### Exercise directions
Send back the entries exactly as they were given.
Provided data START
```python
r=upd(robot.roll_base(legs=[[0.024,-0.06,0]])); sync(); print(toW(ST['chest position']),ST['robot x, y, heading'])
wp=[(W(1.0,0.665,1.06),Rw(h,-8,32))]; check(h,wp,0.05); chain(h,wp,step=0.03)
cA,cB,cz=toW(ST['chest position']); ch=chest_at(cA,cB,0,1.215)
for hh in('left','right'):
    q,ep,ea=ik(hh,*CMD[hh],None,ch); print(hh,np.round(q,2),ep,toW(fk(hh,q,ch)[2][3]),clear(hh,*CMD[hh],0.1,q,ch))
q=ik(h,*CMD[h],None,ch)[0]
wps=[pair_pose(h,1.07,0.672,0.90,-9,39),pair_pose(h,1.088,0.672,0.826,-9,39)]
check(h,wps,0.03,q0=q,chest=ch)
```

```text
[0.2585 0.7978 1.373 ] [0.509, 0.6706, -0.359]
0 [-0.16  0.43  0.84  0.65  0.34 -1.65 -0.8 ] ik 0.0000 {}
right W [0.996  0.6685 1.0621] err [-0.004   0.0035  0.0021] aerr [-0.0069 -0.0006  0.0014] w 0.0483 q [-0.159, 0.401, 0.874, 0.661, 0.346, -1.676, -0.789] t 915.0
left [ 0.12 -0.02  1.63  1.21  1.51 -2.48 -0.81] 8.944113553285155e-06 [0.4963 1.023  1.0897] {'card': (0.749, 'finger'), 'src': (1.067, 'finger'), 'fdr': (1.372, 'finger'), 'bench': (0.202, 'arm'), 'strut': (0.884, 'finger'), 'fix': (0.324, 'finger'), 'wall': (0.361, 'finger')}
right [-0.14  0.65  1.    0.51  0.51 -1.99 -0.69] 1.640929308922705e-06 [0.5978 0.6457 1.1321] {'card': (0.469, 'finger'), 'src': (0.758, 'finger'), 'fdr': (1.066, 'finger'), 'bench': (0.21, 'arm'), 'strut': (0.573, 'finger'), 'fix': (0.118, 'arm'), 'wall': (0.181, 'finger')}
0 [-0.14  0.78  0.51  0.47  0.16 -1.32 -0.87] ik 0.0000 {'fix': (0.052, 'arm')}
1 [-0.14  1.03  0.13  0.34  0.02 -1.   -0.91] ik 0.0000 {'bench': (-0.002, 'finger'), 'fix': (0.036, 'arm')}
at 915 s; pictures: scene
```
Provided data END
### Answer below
```python
r=upd(robot.roll_base(legs=[[0.024,-0.06,0]])); sync(); print(toW(ST['chest position']),ST['robot x, y, heading'])
wp=[(W(1.0,0.665,1.06),Rw(h,-8,32))]; check(h,wp,0.05); chain(h,wp,step=0.03)
cA,cB,cz=toW(ST['chest position']); ch=chest_at(cA,cB,0,1.215)
for hh in('left','right'):
    q,ep,ea=ik(hh,*CMD[hh],None,ch); print(hh,np.round(q,2),ep,toW(fk(hh,q,ch)[2][3]),clear(hh,*CMD[hh],0.1,q,ch))
q=ik(h,*CMD[h],None,ch)[0]
wps=[pair_pose(h,1.07,0.672,0.90,-9,39),pair_pose(h,1.088,0.672,0.826,-9,39)]
check(h,wps,0.03,q0=q,chest=ch)
```

```text
[0.2585 0.7978 1.373 ] [0.509, 0.6706, -0.359]
0 [-0.16  0.43  0.84  0.65  0.34 -1.65 -0.8 ] ik 0.0000 {}
right W [0.996  0.6685 1.0621] err [-0.004   0.0035  0.0021] aerr [-0.0069 -0.0006  0.0014] w 0.0483 q [-0.159, 0.401, 0.874, 0.661, 0.346, -1.676, -0.789] t 915.0
left [ 0.12 -0.02  1.63  1.21  1.51 -2.48 -0.81] 8.944113553285155e-06 [0.4963 1.023  1.0897] {'card': (0.749, 'finger'), 'src': (1.067, 'finger'), 'fdr': (1.372, 'finger'), 'bench': (0.202, 'arm'), 'strut': (0.884, 'finger'), 'fix': (0.324, 'finger'), 'wall': (0.361, 'finger')}
right [-0.14  0.65  1.    0.51  0.51 -1.99 -0.69] 1.640929308922705e-06 [0.5978 0.6457 1.1321] {'card': (0.469, 'finger'), 'src': (0.758, 'finger'), 'fdr': (1.066, 'finger'), 'bench': (0.21, 'arm'), 'strut': (0.573, 'finger'), 'fix': (0.118, 'arm'), 'wall': (0.181, 'finger')}
0 [-0.14  0.78  0.51  0.47  0.16 -1.32 -0.87] ik 0.0000 {'fix': (0.052, 'arm')}
1 [-0.14  1.03  0.13  0.34  0.02 -1.   -0.91] ik 0.0000 {'bench': (-0.002, 'finger'), 'fix': (0.036, 'arm')}
at 915 s; pictures: scene
```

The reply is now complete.